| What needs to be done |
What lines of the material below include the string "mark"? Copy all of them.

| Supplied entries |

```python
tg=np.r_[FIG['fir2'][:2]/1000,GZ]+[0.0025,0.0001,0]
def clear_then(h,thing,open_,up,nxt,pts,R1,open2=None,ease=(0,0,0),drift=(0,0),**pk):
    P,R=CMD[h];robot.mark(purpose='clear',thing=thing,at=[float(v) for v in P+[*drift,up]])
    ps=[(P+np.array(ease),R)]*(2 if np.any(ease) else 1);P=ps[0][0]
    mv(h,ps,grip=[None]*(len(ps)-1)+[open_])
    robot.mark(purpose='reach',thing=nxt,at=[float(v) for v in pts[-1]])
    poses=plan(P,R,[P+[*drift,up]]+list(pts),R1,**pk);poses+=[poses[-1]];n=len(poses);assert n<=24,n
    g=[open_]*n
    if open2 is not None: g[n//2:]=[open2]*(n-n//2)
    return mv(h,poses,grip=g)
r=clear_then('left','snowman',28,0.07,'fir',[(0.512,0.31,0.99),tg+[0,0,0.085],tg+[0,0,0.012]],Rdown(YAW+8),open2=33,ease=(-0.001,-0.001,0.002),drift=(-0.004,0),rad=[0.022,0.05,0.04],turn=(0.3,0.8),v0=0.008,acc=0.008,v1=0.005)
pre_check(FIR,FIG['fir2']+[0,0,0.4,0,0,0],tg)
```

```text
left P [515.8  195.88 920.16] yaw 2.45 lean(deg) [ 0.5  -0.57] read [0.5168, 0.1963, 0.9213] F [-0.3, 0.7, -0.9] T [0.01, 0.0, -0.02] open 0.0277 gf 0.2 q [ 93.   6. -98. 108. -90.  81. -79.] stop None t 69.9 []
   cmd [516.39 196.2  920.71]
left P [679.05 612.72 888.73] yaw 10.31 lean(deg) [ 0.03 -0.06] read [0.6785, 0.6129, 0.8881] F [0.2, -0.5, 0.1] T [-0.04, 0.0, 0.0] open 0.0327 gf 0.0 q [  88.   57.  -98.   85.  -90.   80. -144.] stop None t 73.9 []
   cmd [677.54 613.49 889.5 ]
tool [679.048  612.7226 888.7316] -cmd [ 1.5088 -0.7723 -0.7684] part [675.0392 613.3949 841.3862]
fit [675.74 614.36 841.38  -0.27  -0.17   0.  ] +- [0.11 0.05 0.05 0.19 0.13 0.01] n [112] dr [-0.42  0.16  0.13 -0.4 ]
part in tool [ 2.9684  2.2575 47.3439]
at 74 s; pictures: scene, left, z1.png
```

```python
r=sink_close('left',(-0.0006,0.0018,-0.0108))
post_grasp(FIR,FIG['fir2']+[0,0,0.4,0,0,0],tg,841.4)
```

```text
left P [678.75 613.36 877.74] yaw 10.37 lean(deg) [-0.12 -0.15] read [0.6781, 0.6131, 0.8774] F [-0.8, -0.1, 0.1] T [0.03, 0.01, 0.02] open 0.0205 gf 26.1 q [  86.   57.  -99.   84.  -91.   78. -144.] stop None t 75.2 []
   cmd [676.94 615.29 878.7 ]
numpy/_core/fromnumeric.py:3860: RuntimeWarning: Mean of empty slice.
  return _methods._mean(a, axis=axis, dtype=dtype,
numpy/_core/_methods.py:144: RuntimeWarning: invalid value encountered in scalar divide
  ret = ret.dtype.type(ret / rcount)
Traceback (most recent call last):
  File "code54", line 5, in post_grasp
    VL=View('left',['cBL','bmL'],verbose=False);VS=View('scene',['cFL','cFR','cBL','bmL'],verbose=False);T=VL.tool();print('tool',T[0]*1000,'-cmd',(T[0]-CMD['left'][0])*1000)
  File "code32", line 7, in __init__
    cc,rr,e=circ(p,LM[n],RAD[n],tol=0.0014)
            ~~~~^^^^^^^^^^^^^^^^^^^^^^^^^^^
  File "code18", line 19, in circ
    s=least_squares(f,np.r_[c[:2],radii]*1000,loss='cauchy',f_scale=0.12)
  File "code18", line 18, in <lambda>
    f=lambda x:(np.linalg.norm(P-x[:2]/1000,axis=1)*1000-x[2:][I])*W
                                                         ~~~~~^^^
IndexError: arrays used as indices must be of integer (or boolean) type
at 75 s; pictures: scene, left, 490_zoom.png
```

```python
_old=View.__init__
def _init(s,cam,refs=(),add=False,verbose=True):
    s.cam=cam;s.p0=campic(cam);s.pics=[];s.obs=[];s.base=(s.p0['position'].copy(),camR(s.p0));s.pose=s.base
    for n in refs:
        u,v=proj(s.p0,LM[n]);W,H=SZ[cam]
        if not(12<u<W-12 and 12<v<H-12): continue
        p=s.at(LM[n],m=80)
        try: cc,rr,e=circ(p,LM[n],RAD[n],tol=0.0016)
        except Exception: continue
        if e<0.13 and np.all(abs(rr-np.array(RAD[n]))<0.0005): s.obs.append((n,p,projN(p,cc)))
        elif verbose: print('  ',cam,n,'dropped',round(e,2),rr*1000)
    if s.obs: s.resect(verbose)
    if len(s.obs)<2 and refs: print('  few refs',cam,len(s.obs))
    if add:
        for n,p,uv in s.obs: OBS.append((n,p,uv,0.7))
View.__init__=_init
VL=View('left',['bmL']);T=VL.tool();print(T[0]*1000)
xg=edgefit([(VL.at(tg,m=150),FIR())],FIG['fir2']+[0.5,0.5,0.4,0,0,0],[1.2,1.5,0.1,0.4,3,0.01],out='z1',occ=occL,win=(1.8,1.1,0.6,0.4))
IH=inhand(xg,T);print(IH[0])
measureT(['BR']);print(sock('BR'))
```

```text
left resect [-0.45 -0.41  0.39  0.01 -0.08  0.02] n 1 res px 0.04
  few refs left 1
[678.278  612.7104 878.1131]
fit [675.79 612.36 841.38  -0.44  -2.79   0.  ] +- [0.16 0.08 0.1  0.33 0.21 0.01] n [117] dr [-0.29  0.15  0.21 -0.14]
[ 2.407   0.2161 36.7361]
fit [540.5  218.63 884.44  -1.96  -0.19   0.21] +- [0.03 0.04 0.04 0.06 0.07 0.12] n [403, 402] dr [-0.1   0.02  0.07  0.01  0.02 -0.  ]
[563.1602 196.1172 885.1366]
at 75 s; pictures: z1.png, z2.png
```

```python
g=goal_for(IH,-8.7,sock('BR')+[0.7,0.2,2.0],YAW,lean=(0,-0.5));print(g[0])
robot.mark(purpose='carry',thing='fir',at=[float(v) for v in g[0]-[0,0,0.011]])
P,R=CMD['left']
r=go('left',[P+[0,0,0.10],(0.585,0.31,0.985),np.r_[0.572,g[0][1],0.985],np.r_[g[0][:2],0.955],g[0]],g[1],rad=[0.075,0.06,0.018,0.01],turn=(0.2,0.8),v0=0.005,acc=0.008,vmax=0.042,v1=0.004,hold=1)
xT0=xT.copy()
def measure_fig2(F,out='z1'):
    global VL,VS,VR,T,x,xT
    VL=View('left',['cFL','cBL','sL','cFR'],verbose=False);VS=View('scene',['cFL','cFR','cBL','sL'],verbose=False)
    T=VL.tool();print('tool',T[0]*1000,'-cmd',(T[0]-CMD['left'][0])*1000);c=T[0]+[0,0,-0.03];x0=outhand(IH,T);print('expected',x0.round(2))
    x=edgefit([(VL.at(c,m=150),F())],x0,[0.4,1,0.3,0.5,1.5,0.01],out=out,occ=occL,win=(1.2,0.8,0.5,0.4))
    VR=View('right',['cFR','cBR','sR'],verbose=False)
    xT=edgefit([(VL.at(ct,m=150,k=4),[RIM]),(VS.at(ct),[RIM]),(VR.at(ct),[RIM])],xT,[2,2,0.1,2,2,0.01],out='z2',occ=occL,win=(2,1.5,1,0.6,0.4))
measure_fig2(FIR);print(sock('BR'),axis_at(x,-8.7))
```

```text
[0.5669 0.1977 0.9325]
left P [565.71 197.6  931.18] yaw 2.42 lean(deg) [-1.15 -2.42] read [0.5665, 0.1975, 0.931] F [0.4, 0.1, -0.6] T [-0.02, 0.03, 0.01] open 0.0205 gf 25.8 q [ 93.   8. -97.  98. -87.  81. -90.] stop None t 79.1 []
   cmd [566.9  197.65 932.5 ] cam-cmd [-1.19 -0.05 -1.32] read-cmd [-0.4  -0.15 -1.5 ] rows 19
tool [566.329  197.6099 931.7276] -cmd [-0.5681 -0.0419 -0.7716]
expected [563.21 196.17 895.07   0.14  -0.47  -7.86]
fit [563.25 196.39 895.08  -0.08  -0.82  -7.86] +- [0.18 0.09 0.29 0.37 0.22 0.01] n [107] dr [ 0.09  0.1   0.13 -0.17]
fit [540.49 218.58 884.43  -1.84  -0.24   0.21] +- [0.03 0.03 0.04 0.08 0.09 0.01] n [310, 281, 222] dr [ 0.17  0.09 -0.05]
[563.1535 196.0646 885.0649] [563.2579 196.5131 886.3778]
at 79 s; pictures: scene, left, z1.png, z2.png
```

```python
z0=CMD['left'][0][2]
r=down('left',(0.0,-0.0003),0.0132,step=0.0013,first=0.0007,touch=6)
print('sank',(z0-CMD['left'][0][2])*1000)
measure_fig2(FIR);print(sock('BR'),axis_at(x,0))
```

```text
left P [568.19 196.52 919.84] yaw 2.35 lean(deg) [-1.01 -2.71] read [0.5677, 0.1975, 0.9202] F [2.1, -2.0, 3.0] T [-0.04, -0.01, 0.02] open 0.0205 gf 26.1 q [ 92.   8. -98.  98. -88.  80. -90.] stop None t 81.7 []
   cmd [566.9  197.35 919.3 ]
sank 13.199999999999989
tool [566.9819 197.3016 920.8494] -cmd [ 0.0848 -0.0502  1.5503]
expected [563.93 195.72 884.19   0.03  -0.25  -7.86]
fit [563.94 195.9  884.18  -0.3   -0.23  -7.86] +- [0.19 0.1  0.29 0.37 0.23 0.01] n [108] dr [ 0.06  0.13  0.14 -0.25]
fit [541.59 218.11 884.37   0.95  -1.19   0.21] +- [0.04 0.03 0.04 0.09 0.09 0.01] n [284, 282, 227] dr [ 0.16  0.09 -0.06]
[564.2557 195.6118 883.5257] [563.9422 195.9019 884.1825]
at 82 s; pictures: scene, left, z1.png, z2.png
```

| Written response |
    P,R=CMD[h];robot.mark(purpose='clear',thing=thing,at=[float(v) for v in P+[*drift,up]])
    robot.mark(purpose='reach',thing=nxt,at=[float(v) for v in pts[-1]])
robot.mark(purpose='carry',thing='fir',at=[float(v) for v in g[0]-[0,0,0.011]])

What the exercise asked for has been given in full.